Hasilnya, dengan penambahan anggaran ini maka alokasi pupuk mencapai 9,55 juta ton, dan telah resmi melalui surat menteri keuangan no S-297/MK.02.2024.
“Kabar baik ini yang ditunggu-tunggu petani Indonesia karena ini bagian dari tonggak sejarah kembalinya kebutuhan petani yaitu pupuk. Alhamdulillah tadi pagi saya sudah tanda tangan,” ujarnya.
Dengan penambahan ini, Mentan berharap petani dapat mempercepat tanam dan meningkatkan produksi dalam negeri agar ke depan Indonesia mampu mewujudkan swasembada. Mentan juga meminta keterlibatan polisi, TNI dan bupati memperkuat pengawasan agar tidak terjadi penyimpangan.
“Kami titip kios-kios dan distributor agar tidak melakukan kecurangan. Dan bagi yang nakal langsung cabut saja izinnya. Karena itu, mari kita singsingkan lengan dan turun ke lapangan karena ini adalah bagian dari perjuangan kita untuk petani Indonesia,” katanya.
Mentan menambahkan volume pupuk subsidi tahun 2024 meliputi pupuk kimia dan juga organik untuk 9 jenis komoditas seperti padi, jagung, kedelai, cabai, bawang merah, bawang putih, tebu rakyat, kopi dan kakao. Adapun alokasi pupuk mengacu pada rekomendasi Badan Standarisasi Instrumen Pertanian (BSIP) Kementerian Pertanian.
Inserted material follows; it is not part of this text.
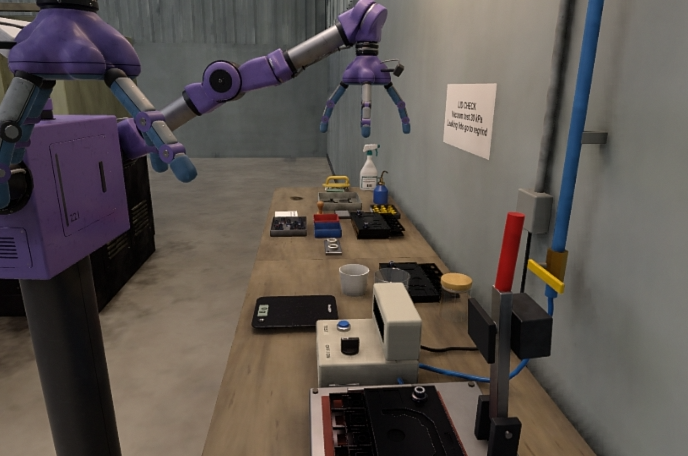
“Saya berharap para Gubernur, Bupati dan Wali Kota segera menyiapkan rancangan alokasi per kabupaten dan kecamatan sesuai data e-RDKK tahun 2024,” katanya.
Bupati Mamuju, Sitti Sutinah Suhardi menyampaikan terimakasih atas perjuangan Menteri Pertanian terhadap penambahan alokasi pupuk yang memang menjadi kebutuhan petani selama ini. Di Mamuju, kata Sitti, petani tetap memprioritaskan pertanaman pada padi dan jagung.
Sebagai gambaran, berdasarkan data BPS tahun 2023, luas panen padi di Mamuju mencapai 10.795 hektare. Luasan itu memproduksi padi mencapai 53.084 ton atau jika dikonversi ke beras sebanyak 34.807 ton.
“Selanjutnya kami terus berupaya memanfaatkan irigasi, embung, parit dan pompa untuk memenuhi kebutuhan air bagi lahan persawahan di sejumlah kecamatan. Oleh sebab itu kami sampaikan terimakasih atas berbagai bantuan dan perhatian dari Bapak Menteri terhadap Kabupaten Mamuju,” jelasnya.
Untuk lokasi pompa, di Kabupaten Mamuju tersebar di delapan kecamatan. Di antaranya Kecamatan Tapalang yang memiliki luas lahan 125 hektare dengan kebutuhan pompa sebanyak 8 unit.
Lalu di Kecamatan Kalukku yang memiliki luas lahan 529 hektare dengan kebutuhan pompa sebanyak 50 unit. Selebihnya ada di Kecamatan Tapalang Barat, Papalang, Sampaga, Tommo, Bonehau dan Kecamatan Klumpang. (mmj01/vr29).